The third quarter was upbeat for investors. Stocks and bonds made gains, and the Federal Reserve lowered interest rates by a half-point at their most recent meeting. Corporate profits, employment and inflation are all tracking nicely right now. A summer of dramatic events finally confirmed who will headline the Democrat and Republican tickets in next month’s Presidential election. Capital markets seemed to take it all in stride. While there is always a possibility for a surprise, investors welcome the fourth quarter in an optimistic mood.
The September meeting of the Federal Open Market Committee (FOMC) brought the first interest rate reduction in four years. By lowering rates a half percent, which was at the high end of expectations, the Federal Reserve is confident they are winning their battle against the inflationary pressures that have undermined consumers since the economy reopened after the covid pandemic. Reports continue to indicate inflation is trending toward the Fed’s target level of around two percent. The next meeting of the FOMC is scheduled for early November, at which time they are expected to provide additional monetary easing. Fed Chair Jerome Powell commented that the committee’s focus has shifted from lowering inflation to supporting employment, which has shown some signs of softening this year.
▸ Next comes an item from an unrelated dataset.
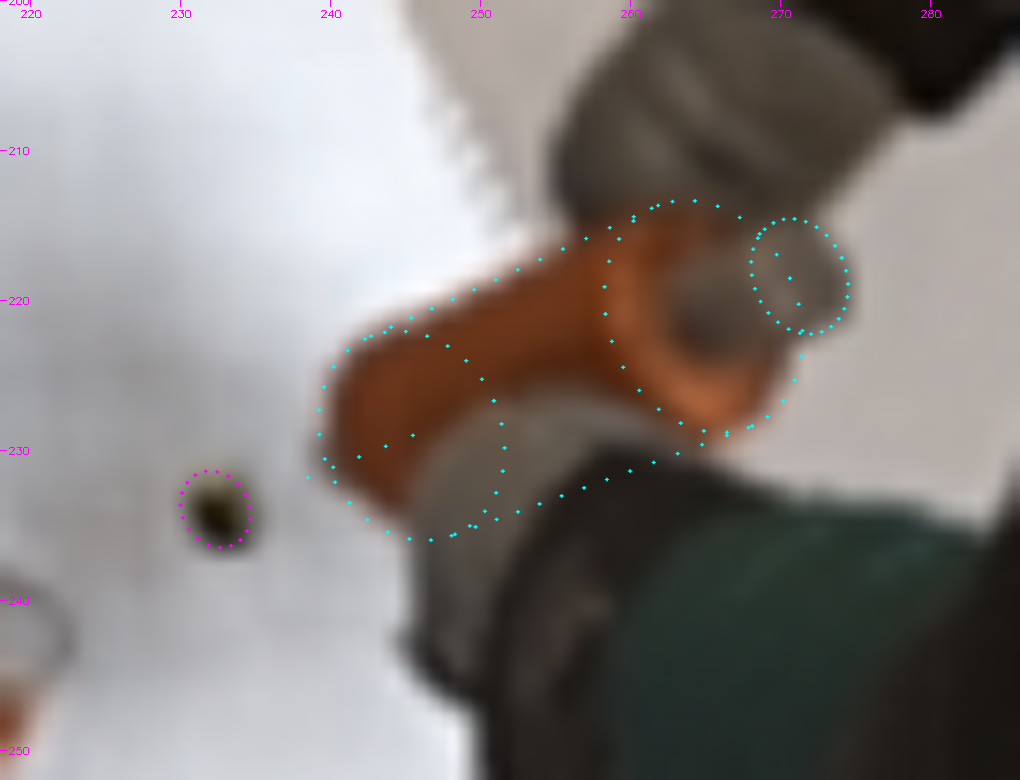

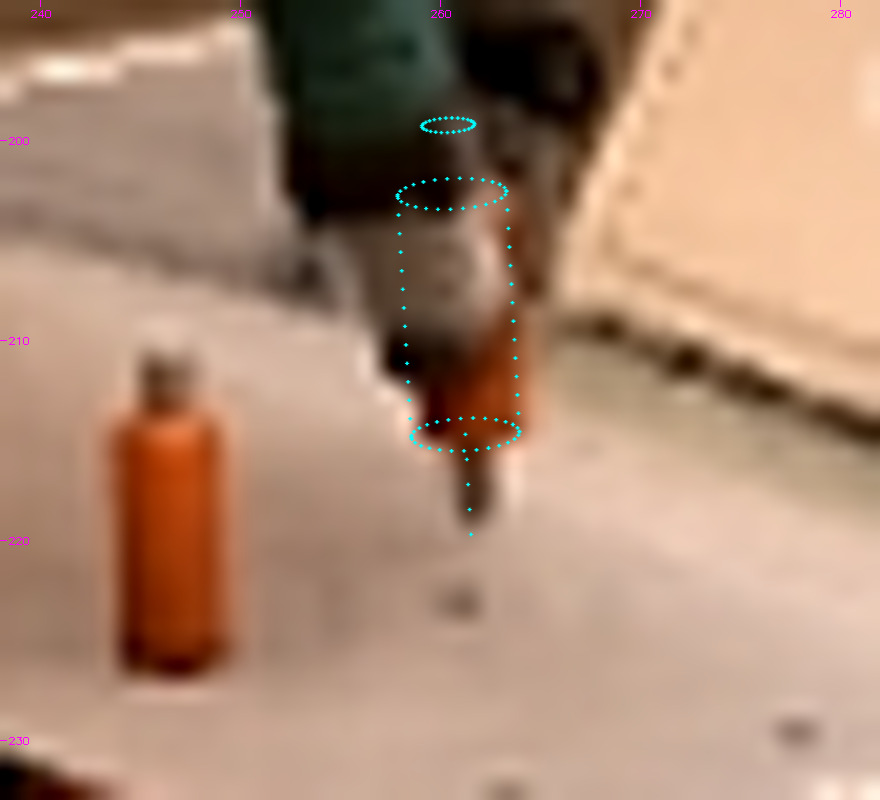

The unemployment rate has inched up from 3.8 percent a year ago to 4.2 percent now, but it remains below the five percent level that is generally considered “full employment” for our economy.
Through direct ownership, pension plans and other retirement accounts, nearly all Americans have participation in the stock market. Successful companies provide new jobs, rising wages and support for share prices that help us maintain and improve our standard of living. The health of our economy is revealed by the profits of companies that operate in it, and corporate profits are doing fine right now. According to FactSet Research, after-tax earnings for companies in the S&P 500 Index have shown year-over-year gains for five straight quarters, and analysts are forecasting growth of 15.1 percent for the upcoming calendar year 2025. This year’s profit gains have helped to propel stock values to record highs.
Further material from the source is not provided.